According to The Financial Brand, banks leveraging AI technologies are expected to save a staggering $1 trillion by 2030. Yet, tapping into the true potential of this technology hinges on one critical factor: data preparation.
AI models, no matter how advanced, are only as good as the data you feed them, and their predictions will be faulty if the training datasets are not structured, formatted, labeled, and cleaned well enough.
This article explores how financial institutions can effectively prepare their data for impactful AI implementation.
Data structure
This is the foundation of any successful AI project. Financial institutions often have information coming from a multitude of sources, each with its own format and organization. This inconsistency can be a major roadblock for the algorithms. Here's how to ensure your data is ready for AI:
- Standardization. Unify data formats across all sources. This includes things like currency codes, date formats, and other data types. Consistency ensures the AI model understands the information it's receiving.
- Data hierarchy. Establish a clear hierarchy for your data. This means organizing it in a way that reflects the relationships between different data points.
Data accuracy
Inaccurate data leads to unreliable models and potentially misleading results. To ensure their data is trustworthy, companies can implement several measures.

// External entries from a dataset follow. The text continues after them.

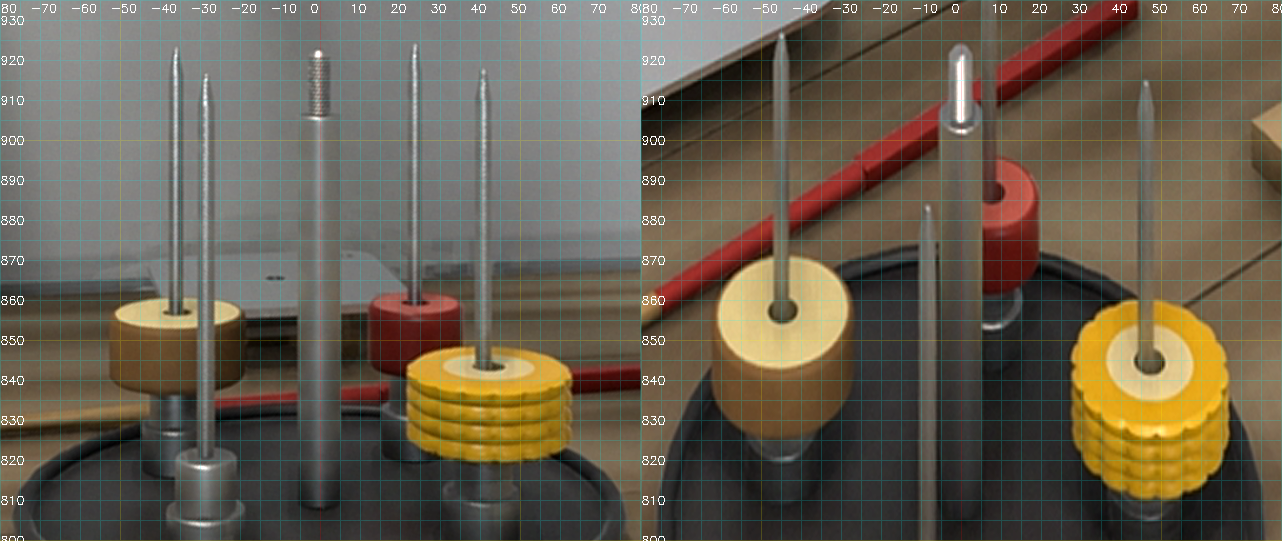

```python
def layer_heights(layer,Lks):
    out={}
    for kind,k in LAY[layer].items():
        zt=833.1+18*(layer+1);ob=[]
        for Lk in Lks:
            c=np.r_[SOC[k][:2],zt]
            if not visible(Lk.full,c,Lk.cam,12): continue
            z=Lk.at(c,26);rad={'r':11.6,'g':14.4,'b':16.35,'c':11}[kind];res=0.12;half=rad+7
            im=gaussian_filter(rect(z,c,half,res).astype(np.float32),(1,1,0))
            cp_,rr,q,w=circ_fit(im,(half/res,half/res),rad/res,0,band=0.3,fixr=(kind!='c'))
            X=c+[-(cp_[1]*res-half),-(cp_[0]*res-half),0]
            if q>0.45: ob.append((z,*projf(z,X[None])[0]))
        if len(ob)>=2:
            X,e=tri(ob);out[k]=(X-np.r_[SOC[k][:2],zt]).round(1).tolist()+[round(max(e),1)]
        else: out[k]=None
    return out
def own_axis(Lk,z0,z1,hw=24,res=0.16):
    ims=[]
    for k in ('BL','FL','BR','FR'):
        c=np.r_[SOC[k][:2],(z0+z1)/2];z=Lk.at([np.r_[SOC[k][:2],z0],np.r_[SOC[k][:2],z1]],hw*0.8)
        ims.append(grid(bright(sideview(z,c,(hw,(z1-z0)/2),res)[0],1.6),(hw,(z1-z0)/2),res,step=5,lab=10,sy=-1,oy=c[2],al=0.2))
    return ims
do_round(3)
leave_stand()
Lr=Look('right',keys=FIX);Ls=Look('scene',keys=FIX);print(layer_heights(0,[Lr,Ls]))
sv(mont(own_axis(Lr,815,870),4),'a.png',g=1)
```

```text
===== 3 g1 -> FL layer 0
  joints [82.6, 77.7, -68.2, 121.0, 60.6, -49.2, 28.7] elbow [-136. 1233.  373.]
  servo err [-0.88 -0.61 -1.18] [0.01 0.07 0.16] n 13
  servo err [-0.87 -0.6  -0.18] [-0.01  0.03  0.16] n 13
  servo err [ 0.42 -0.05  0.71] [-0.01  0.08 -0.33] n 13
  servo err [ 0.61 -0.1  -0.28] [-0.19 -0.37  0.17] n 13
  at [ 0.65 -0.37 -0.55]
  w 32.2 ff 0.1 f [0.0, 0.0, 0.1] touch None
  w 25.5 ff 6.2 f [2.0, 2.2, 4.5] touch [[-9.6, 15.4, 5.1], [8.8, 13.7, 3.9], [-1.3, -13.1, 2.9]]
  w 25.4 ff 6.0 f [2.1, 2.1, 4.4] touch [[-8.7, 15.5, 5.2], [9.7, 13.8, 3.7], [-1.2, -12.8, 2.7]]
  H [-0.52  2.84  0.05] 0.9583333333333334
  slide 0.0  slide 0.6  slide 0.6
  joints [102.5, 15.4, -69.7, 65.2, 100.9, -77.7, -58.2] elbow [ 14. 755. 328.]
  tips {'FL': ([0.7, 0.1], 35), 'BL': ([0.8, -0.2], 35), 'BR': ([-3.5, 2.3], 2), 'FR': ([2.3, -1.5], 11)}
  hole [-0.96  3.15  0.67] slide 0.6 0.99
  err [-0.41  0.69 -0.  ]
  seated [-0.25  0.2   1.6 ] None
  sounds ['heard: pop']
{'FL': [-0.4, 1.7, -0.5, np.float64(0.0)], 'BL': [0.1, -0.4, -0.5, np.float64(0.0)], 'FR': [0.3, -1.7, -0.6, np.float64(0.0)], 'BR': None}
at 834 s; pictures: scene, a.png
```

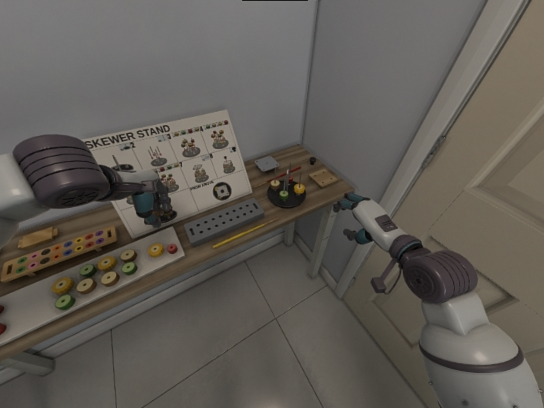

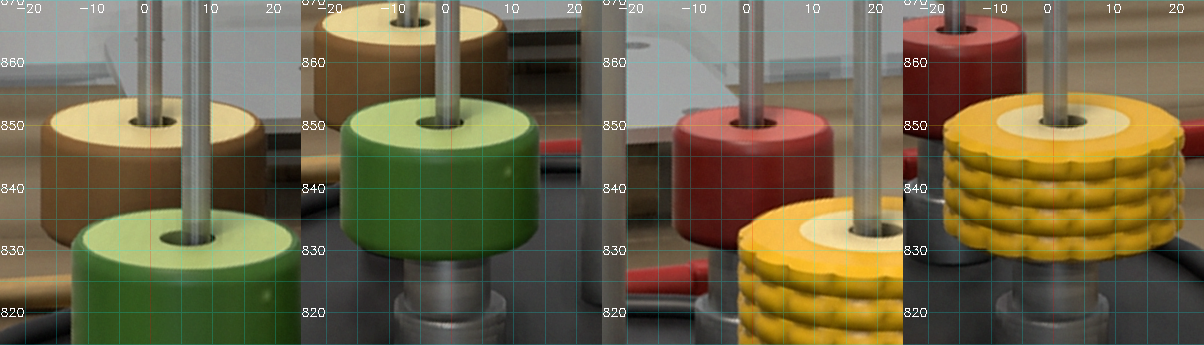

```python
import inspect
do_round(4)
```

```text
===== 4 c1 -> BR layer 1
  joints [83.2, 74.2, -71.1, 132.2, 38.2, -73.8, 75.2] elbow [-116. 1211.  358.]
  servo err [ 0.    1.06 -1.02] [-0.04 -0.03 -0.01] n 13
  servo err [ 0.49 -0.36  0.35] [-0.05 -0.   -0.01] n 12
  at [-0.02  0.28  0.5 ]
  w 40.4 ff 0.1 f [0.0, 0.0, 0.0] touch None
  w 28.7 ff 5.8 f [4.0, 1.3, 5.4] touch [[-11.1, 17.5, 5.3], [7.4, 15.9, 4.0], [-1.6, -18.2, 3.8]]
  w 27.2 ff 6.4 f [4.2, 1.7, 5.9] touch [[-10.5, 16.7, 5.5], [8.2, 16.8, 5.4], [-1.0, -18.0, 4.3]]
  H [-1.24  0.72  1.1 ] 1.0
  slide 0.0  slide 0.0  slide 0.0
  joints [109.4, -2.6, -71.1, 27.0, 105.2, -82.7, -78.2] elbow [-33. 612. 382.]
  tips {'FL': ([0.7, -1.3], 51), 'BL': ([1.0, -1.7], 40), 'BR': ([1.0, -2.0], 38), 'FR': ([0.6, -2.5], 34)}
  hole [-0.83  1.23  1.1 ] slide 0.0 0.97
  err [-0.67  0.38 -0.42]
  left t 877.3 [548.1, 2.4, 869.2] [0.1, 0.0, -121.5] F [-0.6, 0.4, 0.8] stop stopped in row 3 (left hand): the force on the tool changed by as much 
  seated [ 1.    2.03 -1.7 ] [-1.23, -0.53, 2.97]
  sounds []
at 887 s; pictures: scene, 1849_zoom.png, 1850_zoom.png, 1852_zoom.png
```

- Data cleaning. Financial data is susceptible to errors like typos, outliers (extreme values), and missing entries. Using data cleaning techniques helps identify and eliminate any mistakes or inconsistencies. This might involve setting rules to detect suspicious values, correcting typos, and finding ways to impute missing data points responsibly.
- Data validation. Besides cleaning, companies can put data validation rules in place to catch errors at the source. These rules can be as simple as checking if transaction amounts exceed account balances, or verifying customer information against external databases.
Data uniqueness
Duplicate data records can significantly hinder an AI system’s ability to accurately analyze customer behavior. If your datasets contain multiple identical records for the same individuals, the model's outputs can become skewed, leading to inaccurate insights. To combat this, companies need to perform deduplication by identifying and removing these unnecessary records. This process can involve eliminating redundant customer information, repeated transactions, or any other recurring data points. Deduplication techniques often use matching algorithms to compare data across various fields and delete redundancies.
Feature engineering
While data quality and structure are crucial, it's equally important to extract maximum value from the information at hand. This is where feature engineering comes into play. It involves creating new features from existing data points to provide a richer context for AI models.
For example, when an AI system analyzes customer loan applications, raw data like income and credit score can be useful. However, combining these with features derived from transaction history (e.g., spending patterns) and demographics (e.g., age, location) can offer a more comprehensive view. This enriched data greatly enhances the AI algorithm's predictive capabilities.
Addressing data scarcity
Data scarcity is when the available data volume is insufficient to train an algorithm. Fortunately, there are several techniques that can help financial institutions overcome this obstacle.
Data augmentation. This approach involves manipulating existing data to create new variations. For example, in image data (like financial documents), geometric transformations like rotations or flips can be applied. For financial time series data (like historical stock prices), adding controlled noise can create variations that represent real-world fluctuations. By expanding the training dataset with these variations, data augmentation helps AI models generalize better and perform more effectively with limited real data.
Synthetic data generation. This process involves creating artificial data that replicates the statistical properties of real data, but protects privacy by not containing actual customer information. Examples include generating synthetic transaction data with realistic patterns for fraud detection models, or anonymized customer profiles for credit risk assessment.
Data annotation and labeling
Supervised learning remains a cornerstone for achieving high accuracy in many financial tasks, such as credit risk assessment and fraud detection. This necessitates proper data labeling, as inaccurate labels can lead to poorly performing or biased models. Financial institutions can leverage various approaches to ensure high-quality labeled data, including building in-house labeling teams, collaborating with AI-specializing software development partners, or utilizing third-party data annotation services.
Data anonymization and privacy
Financial data is often subject to strict privacy regulations. To ensure compliance and ethical use, anonymize sensitive data before feeding it to AI models. This can involve techniques like tokenization (replacing sensitive data with random tokens) or differential privacy (adding noise to data while preserving statistical properties).
Summing up
By addressing the aforementioned data preparation considerations, financial organizations can lay a strong foundation for successful AI implementation. This, in turn, can lead to significant benefits like improved fraud detection, risk management, and the development of personalized financial products.